E.V.: Les associations environnementales ont permis d’alerter sur ces enjeux et ont parfois fait pression pour faire bouger les choses. On l’a vu pour le thon rouge par exemple. Certains professionnels se sont également mobilisés et ont modifié leurs pratiques. Plus globalement, il faut continuer d’informer, de sensibiliser, de mobiliser les producteurs et les acheteurs et de valoriser les bonnes pratiques. Il a fallu du temps pour que les différents acteurs de la filière se mobilisent sur le sujet. Les mentalités et les comportements changent, mais beaucoup reste encore à faire. Le rôle de SeaWeb est justement d’aider les professionnels (pêcheurs, mareyeurs, grossistes, enseignes de la grande distribution, poissonniers, restaurateurs) à mettre en place des pratiques vertueuses.

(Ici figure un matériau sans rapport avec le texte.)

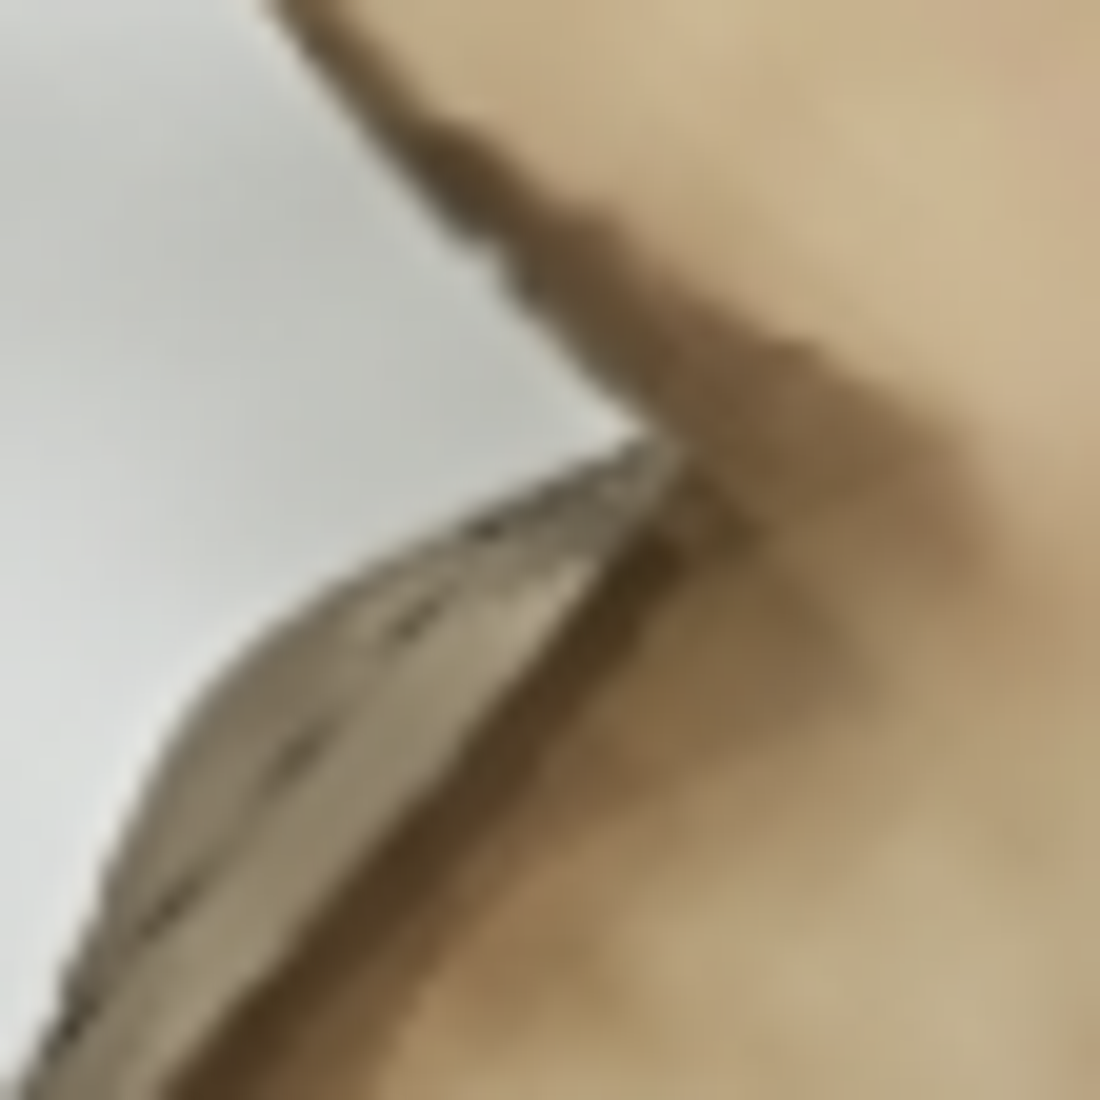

O.R.: Une grande partie des produits de la mer est consommée hors foyer, donc l’élaboration des cartes est capitale, les chefs étant les premiers prescripteurs. Il faut intégrer dans la notion de qualité le respect de la mer. Ma génération ne se souciait que du prix et de la fraîcheur. Le problème c’est qu’on a attribué des propriétés aux poissons en fonction de leur faculté de conservation. En France, le roi et la reine (le turbot et la sole) sont les deux poissons qui se conservent le mieux. Je pose donc une question à l’ensemble de la filière : comment réduire la durée – qui peut parfois dépasser les 10 jours – entre le moment de la pêche et le moment où le poisson se trouve dans l’assiette ? Et comment faire en sorte de valoriser des poissons qui sont plus fragiles mais peuvent être aujourd’hui consommés sans souci grâce à la chaîne du froid ?

Relais & Châteaux et SeaWeb Europe, en partenariat avec l'école Ferrandi-Paris et le lycée hôtelier de Dinard, organisent depuis 2011 un concours sur le thème de la préservation des ressources de la mer. Quel bilan en tirez-vous ?

O.R.: On avait imaginé le concours sur un coin de table dans un bistrot de Bruxelles. Aujourd’hui, les jeunes répondent nombreux et enthousiastes depuis 4 ans car ils veulent que leur formation soit en phase avec les enjeux de société. Le problème n’est pas que les jeunes qui sont immédiatement militants. Nous devons avant tout convaincre les parents, les professeurs et les chefs déjà en place.

E.V.: Les chefs ont un rôle clef au sein de la filière : ils peuvent influencer en amont leurs fournisseurs par leurs critères d’achats – et ainsi les inciter à proposer des produits durables – et ils ont par ailleurs, un contact privilégié avec les consommateurs, en bout de chaîne. Ils peuvent donc contribuer à changer les habitudes alimentaires, à faire découvrir de nouvelles espèces et à changer les mentalités. C’est pourquoi nous avons créé ce concours afin de mobiliser la jeune génération de chefs. Cette mobilisation va d’ailleurs s’étendre à l’échelle européenne en 2016 car le concours s’ouvre aux différents pays européens.